Consolidated Delegate Proposal

Recordon, David drecordon at verisign.com
Mon Oct 9 16:37:59 UTC 2006


In terms of openid.display, shouldn't the IdP greet the user in whatever
manner it uses?  Thus if the user has an account on the IdP, the IdP
should always greet the user in the same manner with it.  Seems like
both a usability, phishing, and potential XSS issue if the IdP greets
the user with a string from the RP.

Am I just missing something there?

--David

-----Original Message-----
From: Drummond Reed [mailto:drummond.reed at cordance.net] 
Sent: Monday, October 09, 2006 1:20 AM
To: Recordon, David; specs at openid.net
Subject: RE: Consolidated Delegate Proposal

>David Recordon wrote:
>
>Read through it
>(http://www.lifewiki.net/openid/ConsolidatedDelegationProposal),
>and I'm liking how it really clears up delegation.  A few questions:
>
>1) In case 1, is what the user typed in ever sent from the RP to the 
>IdP?  What if it is an OpenID Auth 2.0 IdP, but the user entered their 
>identifier on the RP?  Or in the case where the IdP supports multiple 
>identifiers for the user, shouldn't the RP send what the user entered 
>so the user doesn't have to choose it again at their IdP?

Case 1 is the directed identity case. The RP *could* send what the user
types in at the RP (the identifier for the IdP's directed identity
server), but since the RP knows (from the OpenID service type) that this
is an anonymous login, and thus that the RP needs to get
openid.rd_user_id *back* from the IdP, it seemed better for the RP not
to send anything.
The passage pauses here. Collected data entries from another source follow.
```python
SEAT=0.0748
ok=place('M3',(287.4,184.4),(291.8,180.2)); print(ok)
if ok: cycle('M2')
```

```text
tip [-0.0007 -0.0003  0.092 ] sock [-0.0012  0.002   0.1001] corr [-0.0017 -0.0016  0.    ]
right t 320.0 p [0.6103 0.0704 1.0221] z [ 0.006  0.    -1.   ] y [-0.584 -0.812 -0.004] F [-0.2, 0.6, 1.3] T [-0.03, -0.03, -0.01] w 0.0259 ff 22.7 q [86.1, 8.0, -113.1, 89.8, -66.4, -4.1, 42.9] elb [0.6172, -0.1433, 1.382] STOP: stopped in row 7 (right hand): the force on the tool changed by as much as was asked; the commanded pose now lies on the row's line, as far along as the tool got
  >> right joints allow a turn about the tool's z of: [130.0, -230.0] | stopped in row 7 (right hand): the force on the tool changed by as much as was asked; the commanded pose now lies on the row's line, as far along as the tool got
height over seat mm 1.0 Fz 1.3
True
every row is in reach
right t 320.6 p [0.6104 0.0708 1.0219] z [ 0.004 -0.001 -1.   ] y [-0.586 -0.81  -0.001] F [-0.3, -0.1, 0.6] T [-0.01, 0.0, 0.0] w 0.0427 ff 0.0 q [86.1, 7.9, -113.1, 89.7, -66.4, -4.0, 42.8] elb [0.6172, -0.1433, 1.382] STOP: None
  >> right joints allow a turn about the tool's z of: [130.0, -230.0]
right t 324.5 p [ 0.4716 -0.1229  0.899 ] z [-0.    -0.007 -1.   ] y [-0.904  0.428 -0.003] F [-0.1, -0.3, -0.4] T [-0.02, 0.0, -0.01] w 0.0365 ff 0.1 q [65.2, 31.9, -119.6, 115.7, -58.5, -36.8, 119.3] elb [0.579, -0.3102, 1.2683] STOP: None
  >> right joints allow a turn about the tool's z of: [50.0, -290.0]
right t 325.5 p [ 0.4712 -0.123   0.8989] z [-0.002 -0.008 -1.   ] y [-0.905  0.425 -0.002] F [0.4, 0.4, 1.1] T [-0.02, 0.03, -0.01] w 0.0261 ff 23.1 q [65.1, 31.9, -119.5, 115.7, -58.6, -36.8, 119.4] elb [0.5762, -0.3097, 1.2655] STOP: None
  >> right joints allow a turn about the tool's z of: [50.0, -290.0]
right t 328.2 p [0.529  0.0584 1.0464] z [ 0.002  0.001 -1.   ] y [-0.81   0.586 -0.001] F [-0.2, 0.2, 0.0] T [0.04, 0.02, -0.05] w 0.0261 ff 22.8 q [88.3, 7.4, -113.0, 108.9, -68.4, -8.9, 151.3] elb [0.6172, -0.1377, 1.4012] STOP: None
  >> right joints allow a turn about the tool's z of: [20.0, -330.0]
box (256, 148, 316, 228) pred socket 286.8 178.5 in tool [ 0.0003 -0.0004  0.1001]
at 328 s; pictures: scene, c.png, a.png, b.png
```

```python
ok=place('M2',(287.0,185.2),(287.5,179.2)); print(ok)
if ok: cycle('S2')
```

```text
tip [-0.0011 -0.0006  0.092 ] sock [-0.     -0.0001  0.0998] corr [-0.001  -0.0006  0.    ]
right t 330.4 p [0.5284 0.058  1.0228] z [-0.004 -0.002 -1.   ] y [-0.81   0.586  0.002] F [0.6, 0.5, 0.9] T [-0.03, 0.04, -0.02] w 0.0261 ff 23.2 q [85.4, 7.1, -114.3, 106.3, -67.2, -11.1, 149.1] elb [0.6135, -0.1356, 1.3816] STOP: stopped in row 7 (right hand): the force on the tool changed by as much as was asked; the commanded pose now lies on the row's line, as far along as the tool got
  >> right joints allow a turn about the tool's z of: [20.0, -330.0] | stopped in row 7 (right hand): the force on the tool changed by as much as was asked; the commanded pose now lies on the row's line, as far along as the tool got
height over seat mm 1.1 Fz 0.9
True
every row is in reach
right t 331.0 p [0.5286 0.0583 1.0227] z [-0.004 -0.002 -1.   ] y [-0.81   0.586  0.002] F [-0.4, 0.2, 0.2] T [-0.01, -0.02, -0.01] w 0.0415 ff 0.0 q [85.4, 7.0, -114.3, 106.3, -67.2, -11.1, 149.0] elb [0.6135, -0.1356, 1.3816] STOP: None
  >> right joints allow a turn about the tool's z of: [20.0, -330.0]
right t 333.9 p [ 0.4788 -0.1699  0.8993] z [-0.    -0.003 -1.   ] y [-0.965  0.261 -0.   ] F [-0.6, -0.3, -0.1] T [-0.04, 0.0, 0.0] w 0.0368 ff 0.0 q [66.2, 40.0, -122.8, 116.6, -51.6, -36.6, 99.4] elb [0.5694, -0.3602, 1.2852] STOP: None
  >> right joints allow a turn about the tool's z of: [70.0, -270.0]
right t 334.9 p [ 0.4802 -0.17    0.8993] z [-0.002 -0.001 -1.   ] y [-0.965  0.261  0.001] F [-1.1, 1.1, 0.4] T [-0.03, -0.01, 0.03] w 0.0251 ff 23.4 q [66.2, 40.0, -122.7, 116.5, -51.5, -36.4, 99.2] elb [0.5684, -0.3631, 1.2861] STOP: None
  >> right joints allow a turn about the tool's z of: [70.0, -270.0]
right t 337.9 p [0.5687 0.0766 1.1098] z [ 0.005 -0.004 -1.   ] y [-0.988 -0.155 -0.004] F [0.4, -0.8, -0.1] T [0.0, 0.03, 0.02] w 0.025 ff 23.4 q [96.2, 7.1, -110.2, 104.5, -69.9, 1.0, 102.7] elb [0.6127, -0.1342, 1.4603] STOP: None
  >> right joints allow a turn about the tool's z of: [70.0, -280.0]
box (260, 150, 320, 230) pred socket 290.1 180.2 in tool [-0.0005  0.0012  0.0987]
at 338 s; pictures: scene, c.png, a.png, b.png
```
This way you never break the rule that the IdP never
changes any of the identifier parameters than an RP sends it.

>2) This may also be part of my first question, but why is there such a 
>delta between case 1 and cases 2 and 3?  How does the RP know to use 
>case 1 versus case 2, they seem quite similar in their explanation?

Again, Case 1 is the directed identity case, that's why it's so unusual.
The way the RP differentiates between case 1 and cases 2/3/4/5 is that
only in case 1 is the value <Type> attribute in the OpenID service
endpoint "http://openid.net/identifier_select/2.0".

I went back and rewrote the page to make this much clearer.

>3) What is openid.display used for?

The complete explanation was in the latter part of
http://openid.net/pipermail/specs/2006-October/000278.html. But to make
the consolidated proposal easier to review, I added a "Summary of
Motivations"
section at the start and put a section at the end explaining the
motivation for openid.display. 

>4) In the rules, don't you mean the IdP must return the value of the 
>rp_user_id for the RP to key off of, not the value of identity?

Yes, sorry, this was unclear. What I meant was that since the RP must
ALWAYS send openid.identity, the RP could *ALWAYS* count on this in the
response.
However you're right that as far as a persistent key goes 

>I think this is getting there, just either needs to be tightened up or 
>the different flows better explained.

I think it just needed to be better explained. Also, Josh, note that
when I went back to edit this tonight, I found the parameter name
"openid.rp_user_id" was driving the wiki markup nuts. So I changed it to
just "openid.rpuserid". Personally, I think this reads fine and
eliminates the awkward underscores. I hope you agree.